Beide, Gotos und Flauschi, sind für mich ziemlich wichtige Selbstschutzmechanismen, aber auch deutlich mehr. Ich hab längst akzeptiert, dass sie eben auch imaginäre Freunde sind, die ich sogar ein Stück weit mit anderen Menschen, die dafür offen sind, teilen kann. Ich versuche nicht, mir “abzugewöhnen”, sie als existent zu behandeln. Mir ist bewusst, dass sie es nicht sind, aber wenn ich nicht nur Freude dran hab, sie so zu behandeln, warum sollte das ein Problem sein? Zumal sie mir ja sogar gut tun.

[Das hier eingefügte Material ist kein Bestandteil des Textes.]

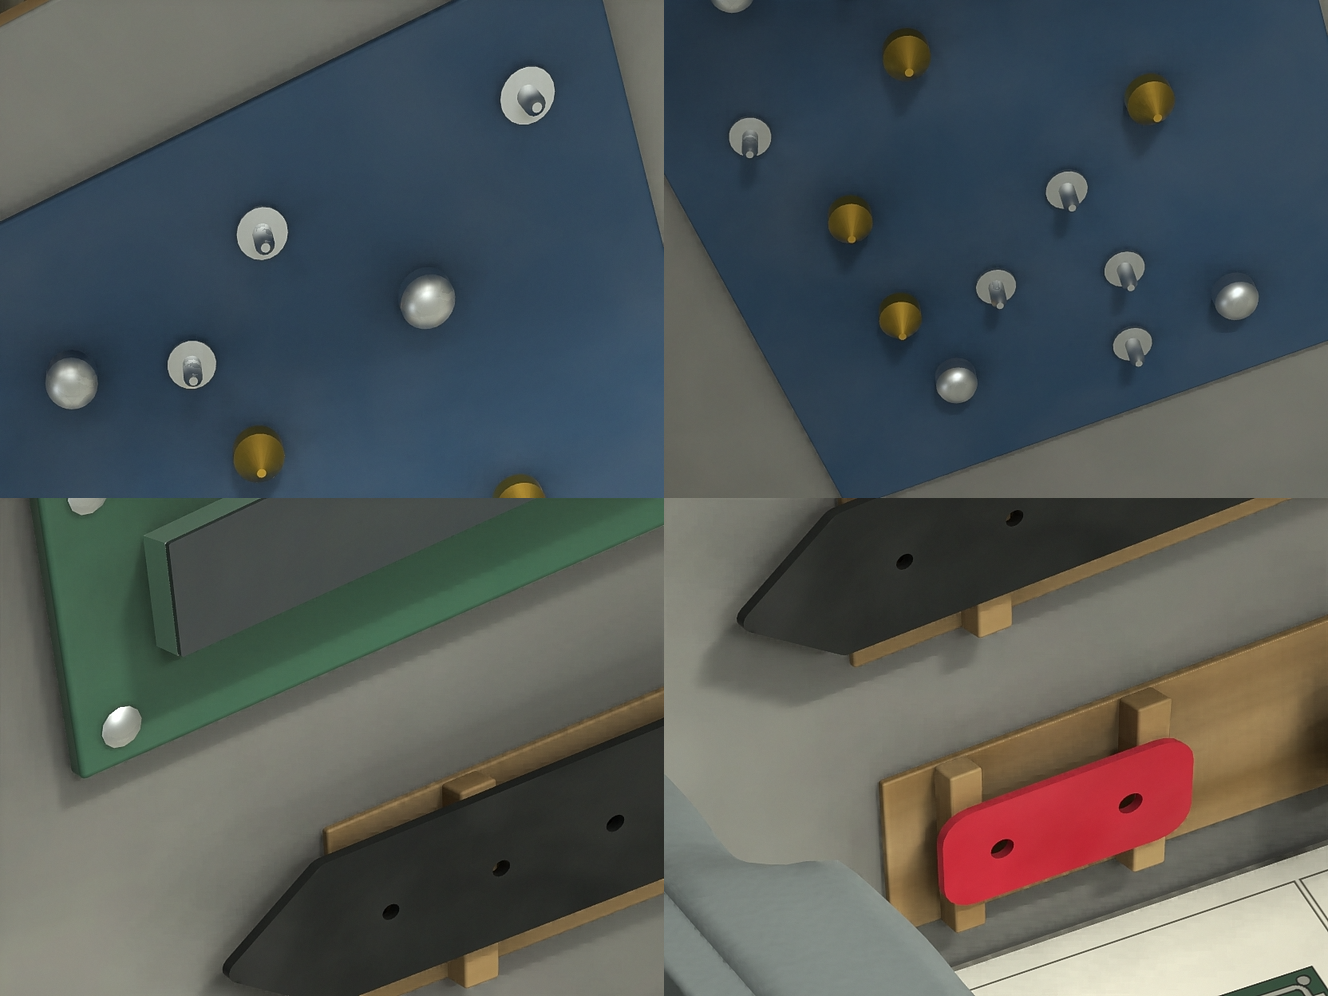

Ich hab lange Zeit die Sorge gehabt, wenn ich über diese beiden sprechen würde, würden Leute mir Schizophrenie oder, gerade im Falle von Gotos, eine multiple Persönlichkeit unterstellen, aber das sind sie nicht. Sie sind so etwas wie imaginäre Freunde und Copingmechanismen, aber mehr nicht. Sie sind für mich eine Stütze, keine Last. Es hat aber dennoch lange gedauert, bis ich mich getraut habe, so offen drüber zu sprechen. Ich habe erst andere Menschen kennen lernen müssen, die auch imaginäre Freunde oder ähnliche Copingmechanismen haben, bevor ich mich das getraut hab. An dieser Stelle danke an euch! Ihr wisst, wer ihr seid.

Ich hoffe, dass dieser Artikel vielleicht ein paar Menschen hilft, die ähnliche Copingmechanismen oder imaginäre Freunde haben, diese etwas besser zu akzeptieren. Es ist nichts verwerfliches oder schlimmes, im Gegenteil kann es eine Bereicherung sein!